But some of his cardio-jock colleagues aren’t so sure about all of this Oz mania. They respect his technical skill, appreciate his way with a scalpel, but they sniff and cluck at his Doc America image.
For some, perhaps, it’s simply a case of good old-fashioned competitive envy. But for others it’s philosophical, a legacy of Arrowsmith—Sinclair Lewis’ tortured medical hero, not the hair-metal band—who stands as a kind of modern-day Hippocrates against the commercialization of medicine.
“I think there’s probably some sense in the cardiac surgical community that publicity-mongering is not consistent with our behavior,” said one prominent cardiothoracic surgeon who asked to remain anonymous. “We don’t think that a serious cardiac surgeon would hop on an airplane, fly to Chicago and take questions on commercial television about the treatment of urinary tract infections or other topics that are not pertinent to our profession.”
Then again, who else is urging middle-aged America to gut-bust its belly fat?
ON A HARRIED FRIDAY AFTERNOON two days before the Javits Center mega-conference, Dr.

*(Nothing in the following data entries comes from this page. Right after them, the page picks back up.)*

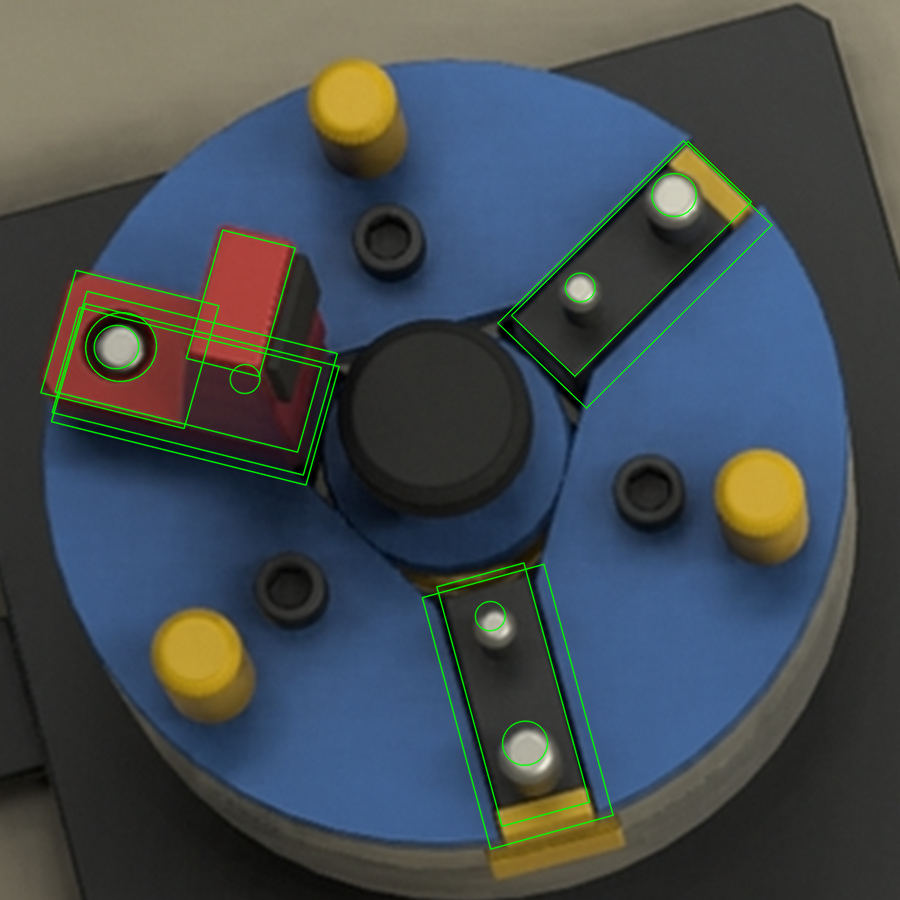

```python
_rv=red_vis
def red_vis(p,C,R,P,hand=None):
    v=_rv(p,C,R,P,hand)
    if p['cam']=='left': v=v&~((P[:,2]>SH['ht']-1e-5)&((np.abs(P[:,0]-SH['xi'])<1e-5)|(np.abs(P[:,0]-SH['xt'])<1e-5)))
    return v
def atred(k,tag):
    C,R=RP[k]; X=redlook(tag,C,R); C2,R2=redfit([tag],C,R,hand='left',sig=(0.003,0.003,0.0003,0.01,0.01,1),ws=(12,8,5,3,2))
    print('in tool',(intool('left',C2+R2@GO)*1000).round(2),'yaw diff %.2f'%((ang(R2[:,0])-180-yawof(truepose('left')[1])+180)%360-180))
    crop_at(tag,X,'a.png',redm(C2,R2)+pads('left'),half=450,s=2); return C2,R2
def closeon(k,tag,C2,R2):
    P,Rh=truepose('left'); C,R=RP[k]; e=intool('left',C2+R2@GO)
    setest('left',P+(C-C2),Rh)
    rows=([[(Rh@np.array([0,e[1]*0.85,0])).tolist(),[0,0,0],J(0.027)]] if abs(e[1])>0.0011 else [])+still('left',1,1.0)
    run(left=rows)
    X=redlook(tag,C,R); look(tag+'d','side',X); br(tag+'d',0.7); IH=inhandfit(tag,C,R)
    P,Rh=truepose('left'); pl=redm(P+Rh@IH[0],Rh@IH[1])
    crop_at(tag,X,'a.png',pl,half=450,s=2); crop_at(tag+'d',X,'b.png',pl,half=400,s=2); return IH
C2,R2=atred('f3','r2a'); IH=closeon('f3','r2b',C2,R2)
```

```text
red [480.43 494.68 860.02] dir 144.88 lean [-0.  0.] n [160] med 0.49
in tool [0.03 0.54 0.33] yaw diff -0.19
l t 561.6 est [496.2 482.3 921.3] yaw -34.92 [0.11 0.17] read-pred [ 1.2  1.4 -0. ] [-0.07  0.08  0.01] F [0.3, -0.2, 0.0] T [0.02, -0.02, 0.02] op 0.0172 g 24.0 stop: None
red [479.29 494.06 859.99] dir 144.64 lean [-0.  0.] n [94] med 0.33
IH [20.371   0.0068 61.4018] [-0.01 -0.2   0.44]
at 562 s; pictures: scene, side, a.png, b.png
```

Oz sat behind his desk in the Milstein Hospital building, sharing his thoughts on life and medicine before rushing off to do the day’s surgery—a combined bypass-and-valve replacement job on a 60-year-old woman. He was dressed in his signature blue scrubs, the ones that Oprah audiences have come to know so well, but he looked different than the man people are used to seeing on TV. There was still the same angled chin, the same broad face that evokes Dick York on Bewitched. But his hair was tousled, his eyes gleaming green, and it was suddenly possible to see why a woman might actually want to have her chest cracked open by him.
“If I could be known as a teacher, I’d be happy,” he said, his voice earnest, his hands clasped on the desk in front of him. “I love teaching, I always have.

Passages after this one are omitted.